Actualizado: 19 abr 2021

Tras media jornada del día (12 horas) lo que más alegra es un servicio a última hora, ya sabéis, aquel que no se puede demorar y no hay más unidades en la zona. Copiamos la llamada con la máxima educación posible y con la misma mirada de simpatía que le ofreces a un pelotón de diez mosquetones. Nos dirigimos raudos a un domicilio cerca de la intersección entre dos grandes ciudades. La alerta no estaba clara, así que extremamos las precauciones.

Cual fue nuestra sorpresa que al abrir la puerta nos encontramos a una señora (la paciente) que con buen humor y talante nos invitó a entrar a su casa. Lo primero que nos llamó la atención fue la limpieza y orden, contrapuesta con las latas de cerveza vacías que había en las esquinas de los cuartos y el pasillo. El tufo delataba a la legua, pero no hubo más problemas por este detalle.

La mujer no paraba de hablar: de su soledad, la angustia, lo poco que le llamaban los hijos… ¡ay los hijos! Haría un blog sólo de este triste tema. No obstante, quitando hierro a la patología (no al enolismo, sino a la soledad y depresión) miré las fotos que tenía colgadas en el comedor, así como los numerosos marcos colocados en muebles y estanterías sobre un diván. Le pregunté por esos momentos captados en blanco y negro y en ese momento ocurrió:

El rostro se iluminó con luz propia y comenzó a hablarnos de sus viajes por todo el mundo, del oficio de su difunto marido que ayudaba a este pasatiempo, de los lugares que visitó ¡Toda una exploradora! Increíble que allí, en ese pequeño piso, estuviera tanta historia. En ningún momento pusimos en tela de juicio la veracidad de su relato; algo nos decía que era real.
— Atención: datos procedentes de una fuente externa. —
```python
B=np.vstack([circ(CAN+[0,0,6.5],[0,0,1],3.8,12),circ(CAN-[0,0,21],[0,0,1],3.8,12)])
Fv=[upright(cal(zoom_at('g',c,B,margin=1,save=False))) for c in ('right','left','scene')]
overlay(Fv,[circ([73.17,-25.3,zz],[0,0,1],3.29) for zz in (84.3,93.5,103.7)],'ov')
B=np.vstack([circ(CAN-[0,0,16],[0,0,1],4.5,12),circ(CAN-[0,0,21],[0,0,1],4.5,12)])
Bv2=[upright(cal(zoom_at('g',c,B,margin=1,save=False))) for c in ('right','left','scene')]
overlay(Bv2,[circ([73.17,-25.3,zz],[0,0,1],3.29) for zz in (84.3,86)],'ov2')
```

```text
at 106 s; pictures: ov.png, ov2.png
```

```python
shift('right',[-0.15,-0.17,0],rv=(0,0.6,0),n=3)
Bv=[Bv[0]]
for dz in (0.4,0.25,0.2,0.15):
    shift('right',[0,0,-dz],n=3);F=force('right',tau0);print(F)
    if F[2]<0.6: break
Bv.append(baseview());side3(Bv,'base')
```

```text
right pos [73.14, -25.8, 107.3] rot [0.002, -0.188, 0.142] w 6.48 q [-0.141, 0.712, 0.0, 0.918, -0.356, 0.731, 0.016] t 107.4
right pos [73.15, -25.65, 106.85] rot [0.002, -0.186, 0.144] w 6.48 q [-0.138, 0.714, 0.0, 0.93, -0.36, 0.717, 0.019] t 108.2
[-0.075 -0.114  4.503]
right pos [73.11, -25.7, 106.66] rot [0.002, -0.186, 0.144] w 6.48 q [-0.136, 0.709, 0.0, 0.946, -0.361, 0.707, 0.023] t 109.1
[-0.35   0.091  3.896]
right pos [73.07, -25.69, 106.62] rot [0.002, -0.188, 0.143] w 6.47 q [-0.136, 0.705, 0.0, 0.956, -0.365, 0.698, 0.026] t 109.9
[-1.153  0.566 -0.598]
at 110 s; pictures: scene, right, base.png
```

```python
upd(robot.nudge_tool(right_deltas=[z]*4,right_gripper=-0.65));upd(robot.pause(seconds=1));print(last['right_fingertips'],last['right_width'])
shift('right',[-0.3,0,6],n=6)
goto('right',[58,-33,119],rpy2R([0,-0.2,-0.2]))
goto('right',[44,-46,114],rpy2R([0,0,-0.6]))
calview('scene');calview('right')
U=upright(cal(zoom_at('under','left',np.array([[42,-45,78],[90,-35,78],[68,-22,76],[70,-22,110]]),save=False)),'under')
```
Junto al teléfono, un gran aparato junto al tele-asistencia con grandes botones para poder marcar la numeración memorizada, había un radiocasete antiguo, aunque con opción a CD en su parte superior. Le preguntamos que música le gustaba y si bien no quería ir al hospital ni siquiera al ambulatorio, le pusimos una cinta (o CD, no recuerdo) de Antonio Molina.

Os podéis imaginar yo y mi compañero escuchando música hasta que la mujer me sacó a bailar y así, sin más, bailamos al son de canciones de ese gran y desaparecido cantante.

En verdad, creo que no le hacía falta nada más. Por desgracia nos enteramos, por un servicio puerta con puerta de aquella amable señora, que la paciente murió. Espero que esté donde esté siga viajando.